Del número de octubre de 2013 de El Heraldo de la Ciencia Cristiana


Al buscar en el diccionario la palabra derecho, me llamó la atención que existen, entre otros, el derecho penal, el derecho civil, el derecho de autor. Incluso existe el “derecho al pataleo”. Sin embargo, en ningún lado se habla del derecho a progresar, del derecho a ser sanos y felices, del derecho a la justicia.

Siempre que alguien está bien de salud o progresa en la vida, la gente dice que tiene suerte.

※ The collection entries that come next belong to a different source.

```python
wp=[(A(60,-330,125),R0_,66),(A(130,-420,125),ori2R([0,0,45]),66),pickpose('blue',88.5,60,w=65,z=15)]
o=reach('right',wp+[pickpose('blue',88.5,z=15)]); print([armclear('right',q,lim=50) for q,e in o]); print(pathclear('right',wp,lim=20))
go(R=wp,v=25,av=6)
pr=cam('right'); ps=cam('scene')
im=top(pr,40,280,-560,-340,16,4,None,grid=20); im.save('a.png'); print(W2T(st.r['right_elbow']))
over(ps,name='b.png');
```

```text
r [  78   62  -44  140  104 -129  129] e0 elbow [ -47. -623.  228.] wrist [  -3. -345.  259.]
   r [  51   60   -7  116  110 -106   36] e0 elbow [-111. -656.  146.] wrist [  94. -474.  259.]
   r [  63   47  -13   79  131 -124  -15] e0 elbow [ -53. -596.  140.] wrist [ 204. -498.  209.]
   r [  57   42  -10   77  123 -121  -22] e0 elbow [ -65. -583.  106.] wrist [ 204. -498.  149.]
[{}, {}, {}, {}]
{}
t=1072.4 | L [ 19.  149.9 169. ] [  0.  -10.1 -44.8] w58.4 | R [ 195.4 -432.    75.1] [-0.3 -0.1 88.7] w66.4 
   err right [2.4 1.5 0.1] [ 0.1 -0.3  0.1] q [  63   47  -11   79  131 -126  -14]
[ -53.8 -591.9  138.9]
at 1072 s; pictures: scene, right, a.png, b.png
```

Como si estos derechos fueran privilegios que el Amor divino otorga tan solo a unos pocos. Pero Dios creó a todos Sus hijos con los mismos derechos de gozar de buena salud y de tener una vida digna.

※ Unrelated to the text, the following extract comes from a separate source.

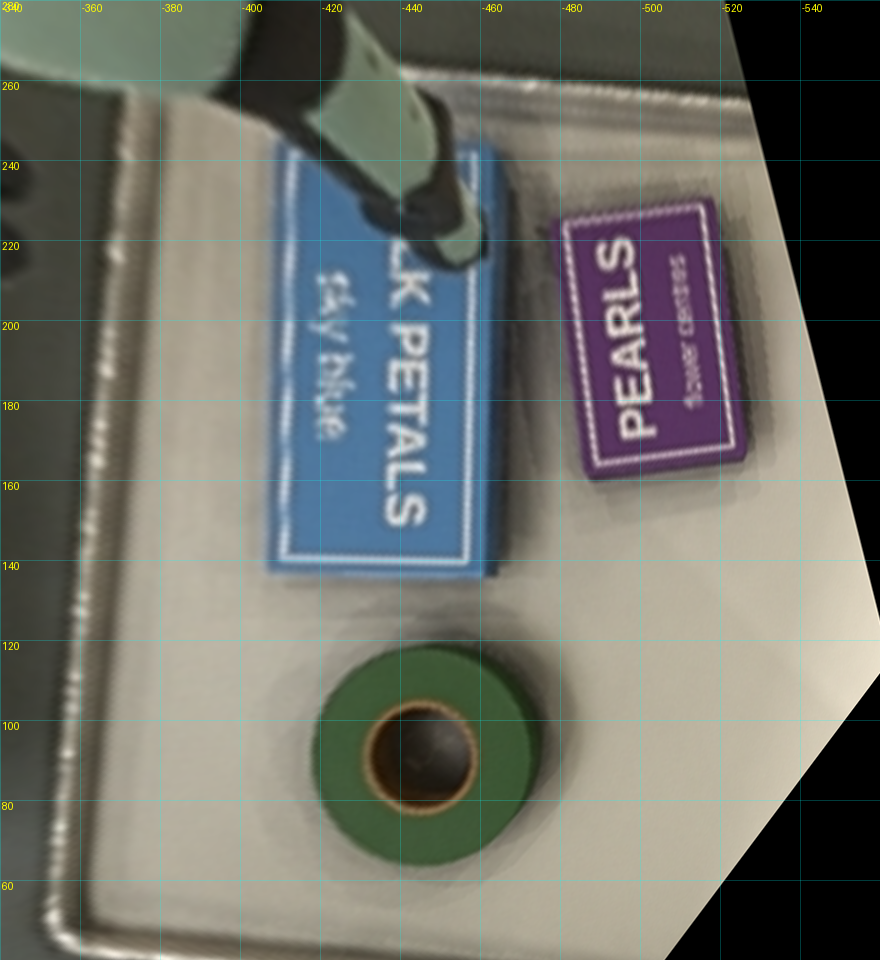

Es el entendimiento de nuestra relación inalterable con el Espíritu lo que abre el camino para que reclamemos estos derechos y nos libremos de las limitaciones y sufrimientos que nos impone el pensamiento mortal, con sus falsas creencias en el pecado y la enfermedad. Dios nos ha dado el derecho de rebelarnos contra todas las creencias falsas y contemplar nuestra vida diaria desde una perspectiva espiritual.

Pienso que tendríamos que recurrir siempre al “derecho” que Dios nos ha dado de oponernos enérgicamente a todo pensamiento que nos quiera convencer de que el mal, cualquiera sea su forma, está en control de nuestra vida o es más poderoso que Dios. 

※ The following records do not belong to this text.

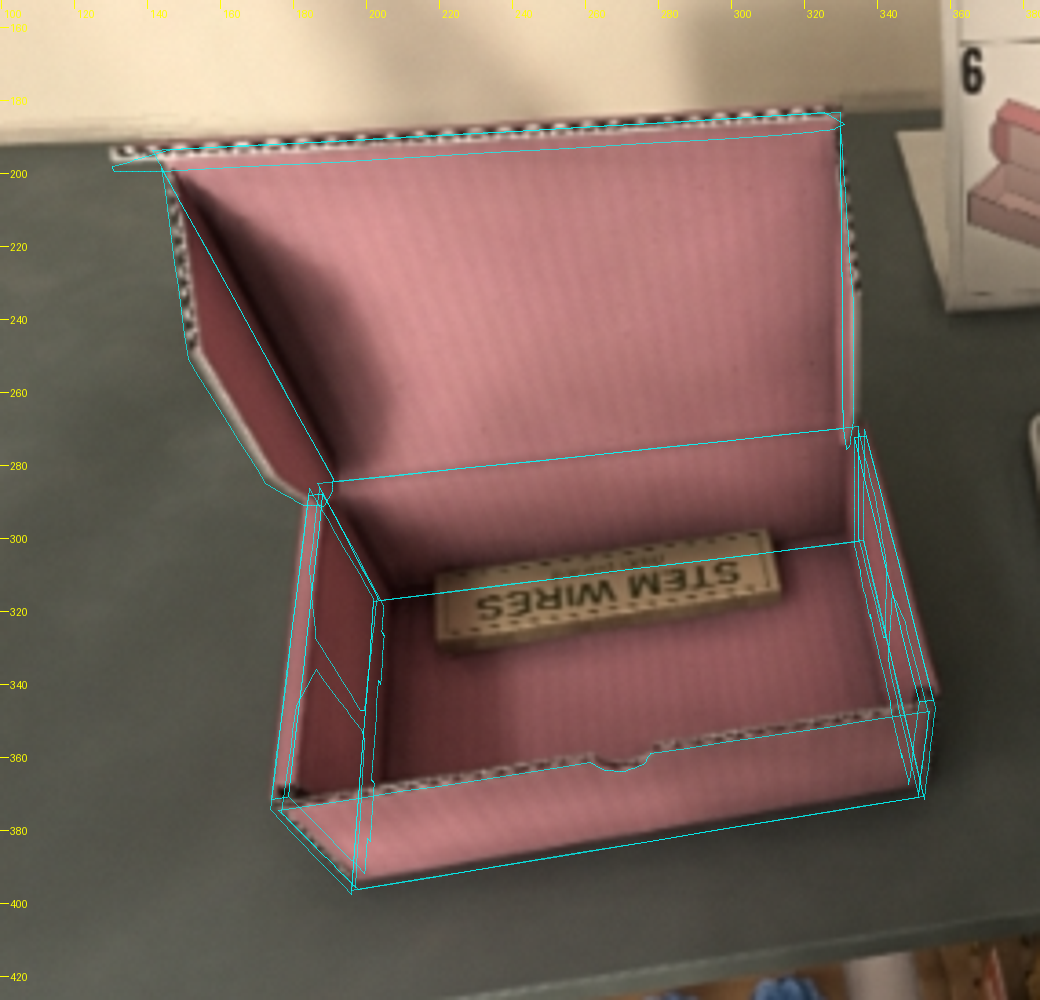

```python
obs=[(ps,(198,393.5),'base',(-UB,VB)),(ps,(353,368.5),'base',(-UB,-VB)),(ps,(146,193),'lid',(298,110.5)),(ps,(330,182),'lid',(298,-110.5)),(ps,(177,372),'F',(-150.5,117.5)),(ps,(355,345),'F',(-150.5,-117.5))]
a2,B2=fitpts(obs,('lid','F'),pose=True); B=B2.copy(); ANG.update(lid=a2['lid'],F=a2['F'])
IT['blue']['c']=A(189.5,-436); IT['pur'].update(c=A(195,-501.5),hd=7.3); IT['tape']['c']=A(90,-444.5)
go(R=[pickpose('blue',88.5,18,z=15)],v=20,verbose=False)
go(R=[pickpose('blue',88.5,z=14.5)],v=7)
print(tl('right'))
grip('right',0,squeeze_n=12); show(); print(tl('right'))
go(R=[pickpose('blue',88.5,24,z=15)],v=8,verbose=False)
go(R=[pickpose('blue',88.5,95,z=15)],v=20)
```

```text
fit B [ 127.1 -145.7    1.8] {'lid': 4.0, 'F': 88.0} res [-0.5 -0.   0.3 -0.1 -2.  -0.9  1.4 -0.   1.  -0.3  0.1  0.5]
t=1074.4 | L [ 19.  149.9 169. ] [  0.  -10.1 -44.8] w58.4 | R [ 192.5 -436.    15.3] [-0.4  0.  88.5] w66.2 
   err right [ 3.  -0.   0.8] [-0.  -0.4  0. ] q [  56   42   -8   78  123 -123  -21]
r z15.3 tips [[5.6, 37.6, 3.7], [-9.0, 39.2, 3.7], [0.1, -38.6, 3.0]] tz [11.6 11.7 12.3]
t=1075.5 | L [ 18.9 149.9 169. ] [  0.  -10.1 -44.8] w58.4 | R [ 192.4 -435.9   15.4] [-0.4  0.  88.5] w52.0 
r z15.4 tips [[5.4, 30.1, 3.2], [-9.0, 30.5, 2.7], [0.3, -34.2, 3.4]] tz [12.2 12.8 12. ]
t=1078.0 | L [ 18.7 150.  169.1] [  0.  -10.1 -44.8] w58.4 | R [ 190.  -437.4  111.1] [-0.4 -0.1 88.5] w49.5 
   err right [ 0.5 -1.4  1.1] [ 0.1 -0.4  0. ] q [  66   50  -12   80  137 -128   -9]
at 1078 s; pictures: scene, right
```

Podemos incluso extender esta enérgica protesta para contribuir a solucionar los males que en tanta diversidad de formas aquejan a la humanidad. La tecnología moderna ha puesto “al resto del mundo” en la esquina de nuestra casa. Las personas que sufren agresión e injusticia, tornados e inundaciones, pobreza y enfermedad, son nuestros vecinos. Y nosotros podemos hacer algo para ayudarlos. Podemos orar y cambiar esos cuadros de destrucción, pobreza e injusticia social en nuestra propia consciencia.

Quizás pienses: “¿Pero qué pueden hacer mi oración y mi pensamiento ante problemas de tal magnitud?” Y la respuesta es: “Mucho”. Imagínate si todos oráramos reconociendo la presencia y el poder infinitos de Dios; si tuviéramos la certeza absoluta de que el Principio divino está gobernando nuestra vida y la de todos los demás con armonía, justicia y paz. Cambiaríamos el mundo.